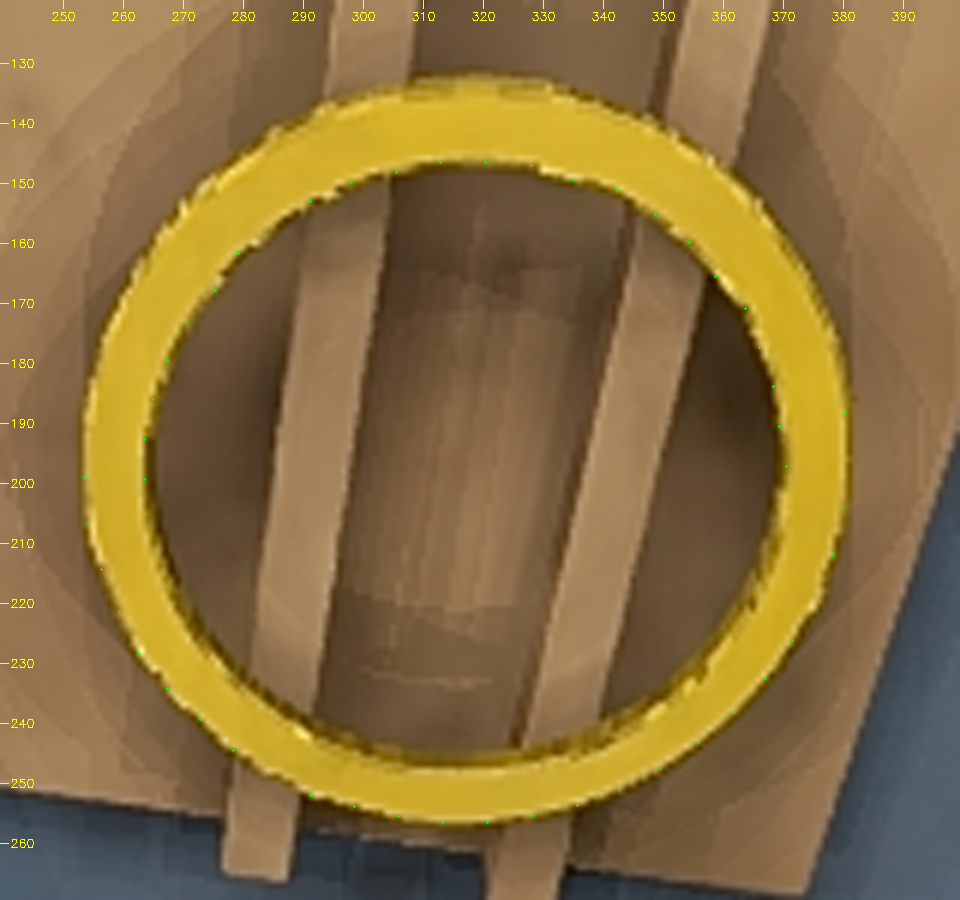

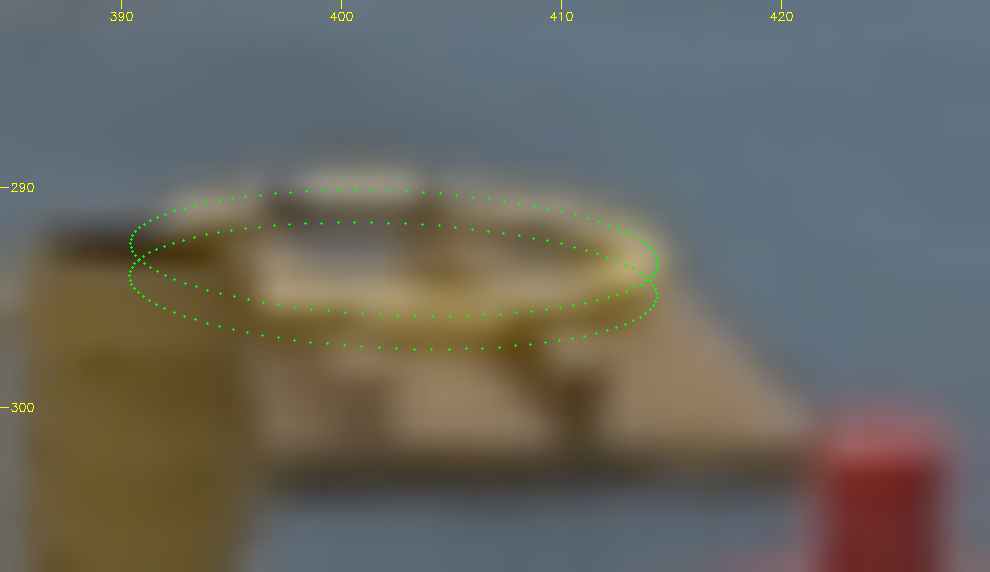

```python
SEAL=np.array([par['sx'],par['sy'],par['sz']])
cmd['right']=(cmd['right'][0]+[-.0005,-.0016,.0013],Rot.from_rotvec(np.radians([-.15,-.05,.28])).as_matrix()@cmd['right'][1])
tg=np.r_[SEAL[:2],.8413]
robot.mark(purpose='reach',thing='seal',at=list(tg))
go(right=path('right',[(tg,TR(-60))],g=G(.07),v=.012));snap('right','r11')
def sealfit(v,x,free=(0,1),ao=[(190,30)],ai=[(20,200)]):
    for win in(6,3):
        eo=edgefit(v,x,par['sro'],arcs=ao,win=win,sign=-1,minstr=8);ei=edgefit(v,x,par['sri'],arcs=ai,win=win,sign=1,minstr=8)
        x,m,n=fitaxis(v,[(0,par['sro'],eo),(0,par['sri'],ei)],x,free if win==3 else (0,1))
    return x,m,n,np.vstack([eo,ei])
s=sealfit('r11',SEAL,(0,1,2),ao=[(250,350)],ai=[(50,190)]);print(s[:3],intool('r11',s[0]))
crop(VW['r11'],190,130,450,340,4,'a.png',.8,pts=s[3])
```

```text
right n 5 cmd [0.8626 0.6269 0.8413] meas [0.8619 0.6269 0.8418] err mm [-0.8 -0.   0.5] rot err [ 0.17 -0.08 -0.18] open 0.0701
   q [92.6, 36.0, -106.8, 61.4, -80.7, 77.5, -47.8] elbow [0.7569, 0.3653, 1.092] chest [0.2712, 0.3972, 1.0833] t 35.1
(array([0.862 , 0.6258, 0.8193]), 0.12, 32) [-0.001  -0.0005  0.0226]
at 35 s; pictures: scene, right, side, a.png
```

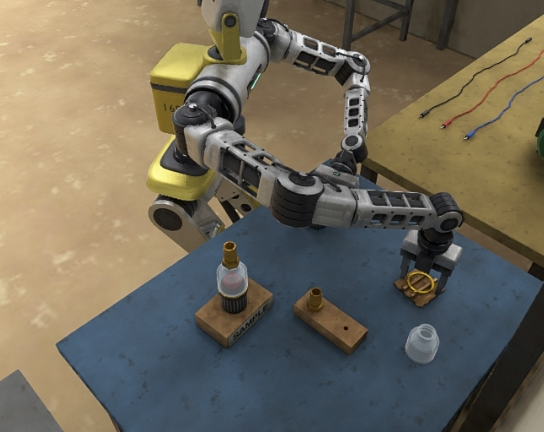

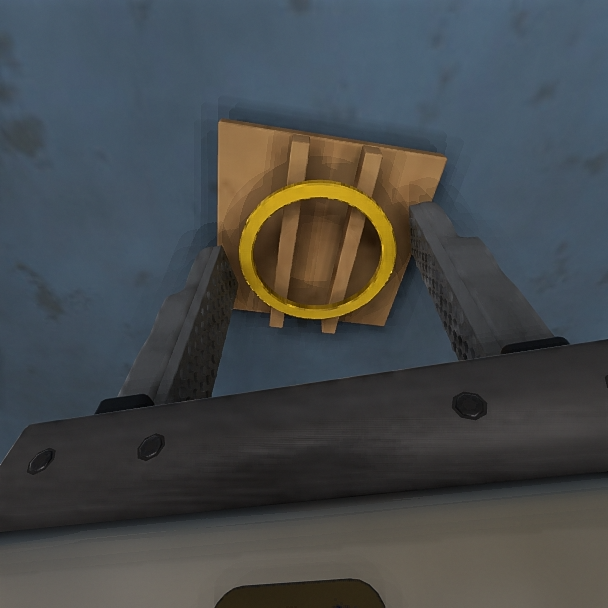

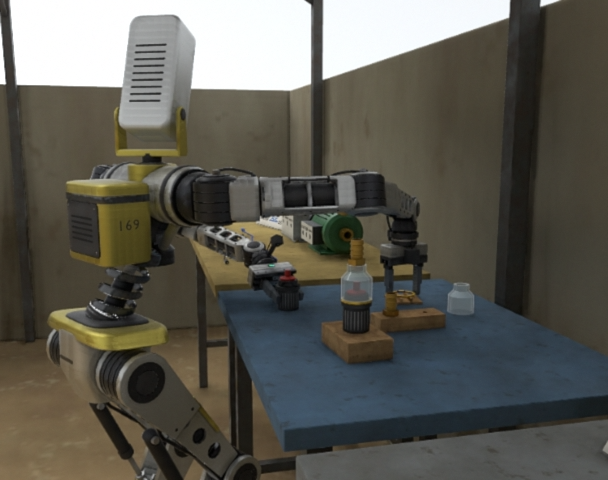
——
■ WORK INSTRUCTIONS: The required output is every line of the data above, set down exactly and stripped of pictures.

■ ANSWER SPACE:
```python
SEAL=np.array([par['sx'],par['sy'],par['sz']])
cmd['right']=(cmd['right'][0]+[-.0005,-.0016,.0013],Rot.from_rotvec(np.radians([-.15,-.05,.28])).as_matrix()@cmd['right'][1])
tg=np.r_[SEAL[:2],.8413]
robot.mark(purpose='reach',thing='seal',at=list(tg))
go(right=path('right',[(tg,TR(-60))],g=G(.07),v=.012));snap('right','r11')
def sealfit(v,x,free=(0,1),ao=[(190,30)],ai=[(20,200)]):
    for win in(6,3):
        eo=edgefit(v,x,par['sro'],arcs=ao,win=win,sign=-1,minstr=8);ei=edgefit(v,x,par['sri'],arcs=ai,win=win,sign=1,minstr=8)
        x,m,n=fitaxis(v,[(0,par['sro'],eo),(0,par['sri'],ei)],x,free if win==3 else (0,1))
    return x,m,n,np.vstack([eo,ei])
s=sealfit('r11',SEAL,(0,1,2),ao=[(250,350)],ai=[(50,190)]);print(s[:3],intool('r11',s[0]))
crop(VW['r11'],190,130,450,340,4,'a.png',.8,pts=s[3])
```

```text
right n 5 cmd [0.8626 0.6269 0.8413] meas [0.8619 0.6269 0.8418] err mm [-0.8 -0.   0.5] rot err [ 0.17 -0.08 -0.18] open 0.0701
   q [92.6, 36.0, -106.8, 61.4, -80.7, 77.5, -47.8] elbow [0.7569, 0.3653, 1.092] chest [0.2712, 0.3972, 1.0833] t 35.1
(array([0.862 , 0.6258, 0.8193]), 0.12, 32) [-0.001  -0.0005  0.0226]
at 35 s; pictures: scene, right, side, a.png
```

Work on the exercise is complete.